The knowledge that they have to believe in themselves, that they have to be prepared, that they have to be persistent, and that they have to be patient. I went to Howard and Western Reserve and Harvard and studied in Paris so that I could say “There aren't many who are better prepared at what I do than I am.”
How do you stay mentally and creatively fresh, current, on top of things in your work and life?
First of all, I've got a real joie d' vive . There isn't any other way to put it: I love life.
And, [tapping a pile of magazines and journals on his desk] I read as much as I can about contemporary architecture. I don't want anyone to ever say that there aren't any African American architects who are up to designing something [pointing to picture of the Browns football stadium] that big.
I'm not doing that for me. It's for the younger people who are coming along. They are going to have an example, someone who takes on the big projects.
On my own time, I'm an opera nut and a reader. I've got at least five books on the shelf that I want to read. I love history and just finished David McCullough's 1776 , about George Washington's campaign against the British.
Architecture is a stressful, competitive occupation. Over the years, what have you been doing to balance work stress and the rest of your life?
I think I'm lucky. My blood pressure is like this [waving hand at chest level], while everyone else's is way up here [waving hand over his head].
I don't think I have problems with stress because I love what I'm doing. When there is stress, I relieve it by getting to work on a project. When I'm working on a project, the whole world can crumble around me and I don't notice.
Physically, you're very fit and trim. Since you have an extremely sedentary job, how do you stay in such good shape?
I'll be 84 this coming July, so thanks for saying that.
I watch my eating: I believe in moderation.
I used to play a lot of tennis. I had to give that up when my knees gave out on me. That's when I switched to golf.

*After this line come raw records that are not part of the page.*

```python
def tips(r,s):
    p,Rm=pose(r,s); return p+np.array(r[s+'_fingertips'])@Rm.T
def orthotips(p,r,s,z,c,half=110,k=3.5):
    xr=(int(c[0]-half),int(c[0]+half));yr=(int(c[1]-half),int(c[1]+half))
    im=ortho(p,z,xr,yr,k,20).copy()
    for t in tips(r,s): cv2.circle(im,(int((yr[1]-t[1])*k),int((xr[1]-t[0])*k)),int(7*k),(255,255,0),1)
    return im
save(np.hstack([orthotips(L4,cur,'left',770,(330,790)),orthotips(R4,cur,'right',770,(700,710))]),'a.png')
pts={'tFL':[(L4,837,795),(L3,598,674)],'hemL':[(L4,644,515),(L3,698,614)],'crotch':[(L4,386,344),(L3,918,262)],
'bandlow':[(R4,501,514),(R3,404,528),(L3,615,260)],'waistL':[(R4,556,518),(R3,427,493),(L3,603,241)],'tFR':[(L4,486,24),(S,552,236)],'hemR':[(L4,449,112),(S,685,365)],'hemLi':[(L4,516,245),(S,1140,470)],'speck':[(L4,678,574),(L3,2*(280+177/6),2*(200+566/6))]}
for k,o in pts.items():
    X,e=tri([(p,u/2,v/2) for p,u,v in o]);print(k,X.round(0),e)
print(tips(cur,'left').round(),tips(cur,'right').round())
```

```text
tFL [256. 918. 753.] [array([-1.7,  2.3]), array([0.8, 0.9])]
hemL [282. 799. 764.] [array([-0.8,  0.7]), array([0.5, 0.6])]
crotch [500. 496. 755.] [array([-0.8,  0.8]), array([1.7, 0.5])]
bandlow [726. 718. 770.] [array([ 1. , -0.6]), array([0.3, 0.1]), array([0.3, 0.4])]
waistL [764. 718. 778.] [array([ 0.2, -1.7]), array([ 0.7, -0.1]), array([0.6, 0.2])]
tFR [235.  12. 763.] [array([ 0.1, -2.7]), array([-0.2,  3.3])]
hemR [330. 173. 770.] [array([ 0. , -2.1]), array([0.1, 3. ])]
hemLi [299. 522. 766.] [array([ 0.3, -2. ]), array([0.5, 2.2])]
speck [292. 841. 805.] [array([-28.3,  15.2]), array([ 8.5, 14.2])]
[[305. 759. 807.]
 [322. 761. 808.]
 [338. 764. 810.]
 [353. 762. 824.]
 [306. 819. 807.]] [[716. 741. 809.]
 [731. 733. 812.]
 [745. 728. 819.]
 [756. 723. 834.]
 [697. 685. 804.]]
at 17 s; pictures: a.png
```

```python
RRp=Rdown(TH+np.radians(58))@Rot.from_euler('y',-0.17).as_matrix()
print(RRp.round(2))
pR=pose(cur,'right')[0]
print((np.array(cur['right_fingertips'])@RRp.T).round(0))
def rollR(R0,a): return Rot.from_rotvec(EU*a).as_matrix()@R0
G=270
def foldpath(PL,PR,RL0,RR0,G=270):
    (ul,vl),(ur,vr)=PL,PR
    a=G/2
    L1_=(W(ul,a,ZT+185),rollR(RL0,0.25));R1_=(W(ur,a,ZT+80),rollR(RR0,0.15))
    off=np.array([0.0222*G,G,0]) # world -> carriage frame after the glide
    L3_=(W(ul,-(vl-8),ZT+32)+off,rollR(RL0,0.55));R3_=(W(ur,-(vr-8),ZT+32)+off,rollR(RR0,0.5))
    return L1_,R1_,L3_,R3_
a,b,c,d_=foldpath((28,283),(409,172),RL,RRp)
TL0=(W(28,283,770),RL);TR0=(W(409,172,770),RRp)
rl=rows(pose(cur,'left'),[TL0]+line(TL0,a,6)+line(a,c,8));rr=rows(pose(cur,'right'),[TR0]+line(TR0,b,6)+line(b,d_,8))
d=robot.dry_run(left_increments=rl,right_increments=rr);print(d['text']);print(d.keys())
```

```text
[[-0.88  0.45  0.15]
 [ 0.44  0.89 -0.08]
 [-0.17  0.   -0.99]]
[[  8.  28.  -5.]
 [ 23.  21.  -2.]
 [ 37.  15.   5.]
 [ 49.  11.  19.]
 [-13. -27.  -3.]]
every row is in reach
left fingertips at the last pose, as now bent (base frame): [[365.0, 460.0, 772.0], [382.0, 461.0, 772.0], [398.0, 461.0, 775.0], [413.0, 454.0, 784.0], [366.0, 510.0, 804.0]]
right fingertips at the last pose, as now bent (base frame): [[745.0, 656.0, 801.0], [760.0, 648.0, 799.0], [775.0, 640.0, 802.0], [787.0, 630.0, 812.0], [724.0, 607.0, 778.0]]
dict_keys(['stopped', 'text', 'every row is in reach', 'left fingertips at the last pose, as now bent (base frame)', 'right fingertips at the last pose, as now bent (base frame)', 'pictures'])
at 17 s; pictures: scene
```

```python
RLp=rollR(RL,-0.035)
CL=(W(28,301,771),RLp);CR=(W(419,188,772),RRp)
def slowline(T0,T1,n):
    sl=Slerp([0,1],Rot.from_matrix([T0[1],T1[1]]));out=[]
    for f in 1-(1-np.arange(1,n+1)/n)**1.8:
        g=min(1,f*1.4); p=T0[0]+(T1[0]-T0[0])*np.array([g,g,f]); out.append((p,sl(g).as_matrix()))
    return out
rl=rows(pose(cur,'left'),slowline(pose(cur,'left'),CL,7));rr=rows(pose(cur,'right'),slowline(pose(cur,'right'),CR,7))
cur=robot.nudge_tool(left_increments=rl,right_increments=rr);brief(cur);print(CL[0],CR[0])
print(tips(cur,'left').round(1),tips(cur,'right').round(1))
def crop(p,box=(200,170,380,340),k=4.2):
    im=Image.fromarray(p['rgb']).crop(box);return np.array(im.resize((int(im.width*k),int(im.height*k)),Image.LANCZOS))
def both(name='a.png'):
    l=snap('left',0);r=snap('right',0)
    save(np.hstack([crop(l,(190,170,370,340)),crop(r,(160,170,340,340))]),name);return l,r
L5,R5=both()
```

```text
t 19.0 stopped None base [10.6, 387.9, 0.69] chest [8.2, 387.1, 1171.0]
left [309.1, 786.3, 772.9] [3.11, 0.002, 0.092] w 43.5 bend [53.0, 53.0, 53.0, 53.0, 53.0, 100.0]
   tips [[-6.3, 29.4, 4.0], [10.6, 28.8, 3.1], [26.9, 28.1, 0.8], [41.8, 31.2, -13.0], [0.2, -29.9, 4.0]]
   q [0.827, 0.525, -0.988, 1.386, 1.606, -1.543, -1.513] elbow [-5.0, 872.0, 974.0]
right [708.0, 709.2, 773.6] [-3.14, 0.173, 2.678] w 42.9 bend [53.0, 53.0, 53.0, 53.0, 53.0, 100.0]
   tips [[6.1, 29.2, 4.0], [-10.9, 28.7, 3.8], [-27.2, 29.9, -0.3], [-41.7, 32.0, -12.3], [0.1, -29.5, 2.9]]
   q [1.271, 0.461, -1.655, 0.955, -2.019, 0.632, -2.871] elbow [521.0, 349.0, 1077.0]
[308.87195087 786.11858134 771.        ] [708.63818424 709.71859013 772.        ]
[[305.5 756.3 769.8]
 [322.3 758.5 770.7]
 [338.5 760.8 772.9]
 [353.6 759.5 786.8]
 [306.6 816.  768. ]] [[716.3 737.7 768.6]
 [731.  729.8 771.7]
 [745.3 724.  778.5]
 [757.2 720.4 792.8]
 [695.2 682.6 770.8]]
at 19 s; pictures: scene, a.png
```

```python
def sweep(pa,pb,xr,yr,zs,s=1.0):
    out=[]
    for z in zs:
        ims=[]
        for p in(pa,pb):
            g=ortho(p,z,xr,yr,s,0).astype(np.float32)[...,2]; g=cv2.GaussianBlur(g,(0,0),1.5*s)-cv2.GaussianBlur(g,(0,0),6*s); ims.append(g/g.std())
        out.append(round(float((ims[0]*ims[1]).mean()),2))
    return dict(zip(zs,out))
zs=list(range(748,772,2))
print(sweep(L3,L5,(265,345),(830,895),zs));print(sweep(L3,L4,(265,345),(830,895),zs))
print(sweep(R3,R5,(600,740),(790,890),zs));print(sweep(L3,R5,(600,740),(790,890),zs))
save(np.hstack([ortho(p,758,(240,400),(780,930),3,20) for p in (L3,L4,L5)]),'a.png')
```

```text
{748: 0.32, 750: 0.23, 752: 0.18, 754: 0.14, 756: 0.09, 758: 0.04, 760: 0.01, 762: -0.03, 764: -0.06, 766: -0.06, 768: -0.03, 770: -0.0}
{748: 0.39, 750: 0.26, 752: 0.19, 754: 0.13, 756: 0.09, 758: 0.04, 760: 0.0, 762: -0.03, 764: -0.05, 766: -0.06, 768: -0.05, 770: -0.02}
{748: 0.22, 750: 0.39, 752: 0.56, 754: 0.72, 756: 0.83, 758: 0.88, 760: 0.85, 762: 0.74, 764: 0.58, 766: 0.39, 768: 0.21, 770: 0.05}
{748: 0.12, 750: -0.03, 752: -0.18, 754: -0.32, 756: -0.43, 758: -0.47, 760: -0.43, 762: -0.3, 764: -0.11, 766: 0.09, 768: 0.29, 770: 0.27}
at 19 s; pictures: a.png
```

Staying “fit” isn't so much about being physically active, it's about staying productive. For me, that means designing buildings.
Both you and your wife are well-known in the volunteer world. What kind of volunteer work are you involved in?
My secretary will tell you I'm doing too much.
I belong to a lot of different organizations, but my real favorites are the Cleveland Opera and the Cleveland Orchestra, where I serve on both boards. I needle them – if you will – about the need to have more people who look like me performing.
And I try to work with kids – young kids – to get them to realize that they can be musicians, architects, poets, whatever they want, and are willing to work, to be.
I'm in a fraternity, Sigma Pi Phi, that's going into the schools to do presentations. [Laughs] To be a role model for young people, I'll go anywhere they'll have me.
In a nutshell, what's your advice for successful aging?
Number one: Have an endeavor that you really like, something that you really enjoy, something that is rewarding, that gives you personal pleasure. And keep doing it till you become the best you can be at it…When you really enjoy something, you have a raison d'etre , a reason to exist.
Number two: Realize that life is about moderation in whatever you do.
Number three: Get out and be with people. When you enjoy being with people it helps take the pressure and stress out of your life.
And finally: Have a sense of humor about yourself. If you can joke, and joke about yourself, you can open up to others. And that kind of ‘sharing' is important. What good is a person if they don't do that, if they don't pass on things they know. That's why my wife and I are so active in the community. It's why we established a scholarship – the Robert P. Madison Scholarship – for students. It's our way of helping them move on into the future.